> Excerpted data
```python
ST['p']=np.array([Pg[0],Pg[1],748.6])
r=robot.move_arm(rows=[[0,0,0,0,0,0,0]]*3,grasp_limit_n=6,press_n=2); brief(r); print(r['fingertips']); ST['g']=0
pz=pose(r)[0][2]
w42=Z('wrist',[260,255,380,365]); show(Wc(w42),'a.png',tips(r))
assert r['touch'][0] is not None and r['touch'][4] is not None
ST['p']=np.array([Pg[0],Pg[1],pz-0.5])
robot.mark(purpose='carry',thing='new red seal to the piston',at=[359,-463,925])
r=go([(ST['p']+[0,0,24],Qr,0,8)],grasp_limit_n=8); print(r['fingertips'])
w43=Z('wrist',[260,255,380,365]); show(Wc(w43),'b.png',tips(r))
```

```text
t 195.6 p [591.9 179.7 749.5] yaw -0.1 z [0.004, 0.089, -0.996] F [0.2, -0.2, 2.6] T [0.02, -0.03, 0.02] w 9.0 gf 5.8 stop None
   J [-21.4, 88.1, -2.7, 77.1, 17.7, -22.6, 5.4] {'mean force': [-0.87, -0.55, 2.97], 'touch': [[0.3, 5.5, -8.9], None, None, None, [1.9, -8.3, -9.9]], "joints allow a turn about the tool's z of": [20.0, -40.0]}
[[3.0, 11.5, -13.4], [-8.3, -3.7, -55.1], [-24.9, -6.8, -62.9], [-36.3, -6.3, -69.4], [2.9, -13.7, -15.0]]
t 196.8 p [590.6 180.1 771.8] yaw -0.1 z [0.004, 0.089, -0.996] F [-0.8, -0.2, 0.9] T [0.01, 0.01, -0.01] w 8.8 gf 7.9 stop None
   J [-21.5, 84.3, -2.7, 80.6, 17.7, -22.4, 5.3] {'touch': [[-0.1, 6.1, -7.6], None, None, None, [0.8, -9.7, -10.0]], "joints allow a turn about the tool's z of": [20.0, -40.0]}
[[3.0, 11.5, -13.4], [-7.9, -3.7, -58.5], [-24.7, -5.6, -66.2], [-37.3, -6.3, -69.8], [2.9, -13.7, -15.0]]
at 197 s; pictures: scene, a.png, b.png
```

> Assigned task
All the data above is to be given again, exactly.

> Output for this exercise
```python
ST['p']=np.array([Pg[0],Pg[1],748.6])
r=robot.move_arm(rows=[[0,0,0,0,0,0,0]]*3,grasp_limit_n=6,press_n=2); brief(r); print(r['fingertips']); ST['g']=0
pz=pose(r)[0][2]
w42=Z('wrist',[260,255,380,365]); show(Wc(w42),'a.png',tips(r))
assert r['touch'][0] is not None and r['touch'][4] is not None
ST['p']=np.array([Pg[0],Pg[1],pz-0.5])
robot.mark(purpose='carry',thing='new red seal to the piston',at=[359,-463,925])
r=go([(ST['p']+[0,0,24],Qr,0,8)],grasp_limit_n=8); print(r['fingertips'])
w43=Z('wrist',[260,255,380,365]); show(Wc(w43),'b.png',tips(r))
```

```text
t 195.6 p [591.9 179.7 749.5] yaw -0.1 z [0.004, 0.089, -0.996] F [0.2, -0.2, 2.6] T [0.02, -0.03, 0.02] w 9.0 gf 5.8 stop None
   J [-21.4, 88.1, -2.7, 77.1, 17.7, -22.6, 5.4] {'mean force': [-0.87, -0.55, 2.97], 'touch': [[0.3, 5.5, -8.9], None, None, None, [1.9, -8.3, -9.9]], "joints allow a turn about the tool's z of": [20.0, -40.0]}
[[3.0, 11.5, -13.4], [-8.3, -3.7, -55.1], [-24.9, -6.8, -62.9], [-36.3, -6.3, -69.4], [2.9, -13.7, -15.0]]
t 196.8 p [590.6 180.1 771.8] yaw -0.1 z [0.004, 0.089, -0.996] F [-0.8, -0.2, 0.9] T [0.01, 0.01, -0.01] w 8.8 gf 7.9 stop None
   J [-21.5, 84.3, -2.7, 80.6, 17.7, -22.4, 5.3] {'touch': [[-0.1, 6.1, -7.6], None, None, None, [0.8, -9.7, -10.0]], "joints allow a turn about the tool's z of": [20.0, -40.0]}
[[3.0, 11.5, -13.4], [-7.9, -3.7, -58.5], [-24.7, -5.6, -66.2], [-37.3, -6.3, -69.8], [2.9, -13.7, -15.0]]
at 197 s; pictures: scene, a.png, b.png
```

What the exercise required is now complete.